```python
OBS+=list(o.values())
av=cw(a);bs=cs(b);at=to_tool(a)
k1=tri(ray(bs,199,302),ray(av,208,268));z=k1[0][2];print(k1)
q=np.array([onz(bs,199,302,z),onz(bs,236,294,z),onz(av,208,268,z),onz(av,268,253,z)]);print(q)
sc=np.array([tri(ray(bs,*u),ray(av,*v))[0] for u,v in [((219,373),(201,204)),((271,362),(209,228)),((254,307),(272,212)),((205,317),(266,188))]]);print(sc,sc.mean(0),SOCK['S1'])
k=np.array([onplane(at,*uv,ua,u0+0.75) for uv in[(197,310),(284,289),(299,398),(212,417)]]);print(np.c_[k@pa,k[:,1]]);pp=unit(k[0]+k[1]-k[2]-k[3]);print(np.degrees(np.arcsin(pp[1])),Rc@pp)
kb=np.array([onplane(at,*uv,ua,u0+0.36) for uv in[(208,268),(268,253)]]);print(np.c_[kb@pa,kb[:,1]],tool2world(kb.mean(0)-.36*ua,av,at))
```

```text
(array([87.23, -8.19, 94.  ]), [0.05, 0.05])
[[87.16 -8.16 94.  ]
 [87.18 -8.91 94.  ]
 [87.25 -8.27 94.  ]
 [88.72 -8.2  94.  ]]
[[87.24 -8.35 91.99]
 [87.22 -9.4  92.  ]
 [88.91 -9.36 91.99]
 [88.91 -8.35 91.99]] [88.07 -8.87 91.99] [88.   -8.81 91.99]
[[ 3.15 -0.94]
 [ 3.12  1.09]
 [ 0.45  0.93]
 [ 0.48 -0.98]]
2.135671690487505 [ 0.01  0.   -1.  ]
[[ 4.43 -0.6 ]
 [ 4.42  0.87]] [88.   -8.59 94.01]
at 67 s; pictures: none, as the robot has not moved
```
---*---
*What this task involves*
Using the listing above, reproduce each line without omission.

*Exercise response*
```python
OBS+=list(o.values())
av=cw(a);bs=cs(b);at=to_tool(a)
k1=tri(ray(bs,199,302),ray(av,208,268));z=k1[0][2];print(k1)
q=np.array([onz(bs,199,302,z),onz(bs,236,294,z),onz(av,208,268,z),onz(av,268,253,z)]);print(q)
sc=np.array([tri(ray(bs,*u),ray(av,*v))[0] for u,v in [((219,373),(201,204)),((271,362),(209,228)),((254,307),(272,212)),((205,317),(266,188))]]);print(sc,sc.mean(0),SOCK['S1'])
k=np.array([onplane(at,*uv,ua,u0+0.75) for uv in[(197,310),(284,289),(299,398),(212,417)]]);print(np.c_[k@pa,k[:,1]]);pp=unit(k[0]+k[1]-k[2]-k[3]);print(np.degrees(np.arcsin(pp[1])),Rc@pp)
kb=np.array([onplane(at,*uv,ua,u0+0.36) for uv in[(208,268),(268,253)]]);print(np.c_[kb@pa,kb[:,1]],tool2world(kb.mean(0)-.36*ua,av,at))
```

```text
(array([87.23, -8.19, 94.  ]), [0.05, 0.05])
[[87.16 -8.16 94.  ]
 [87.18 -8.91 94.  ]
 [87.25 -8.27 94.  ]
 [88.72 -8.2  94.  ]]
[[87.24 -8.35 91.99]
 [87.22 -9.4  92.  ]
 [88.91 -9.36 91.99]
 [88.91 -8.35 91.99]] [88.07 -8.87 91.99] [88.   -8.81 91.99]
[[ 3.15 -0.94]
 [ 3.12  1.09]
 [ 0.45  0.93]
 [ 0.48 -0.98]]
2.135671690487505 [ 0.01  0.   -1.  ]
[[ 4.43 -0.6 ]
 [ 4.42  0.87]] [88.   -8.59 94.01]
at 67 s; pictures: none, as the robot has not moved
```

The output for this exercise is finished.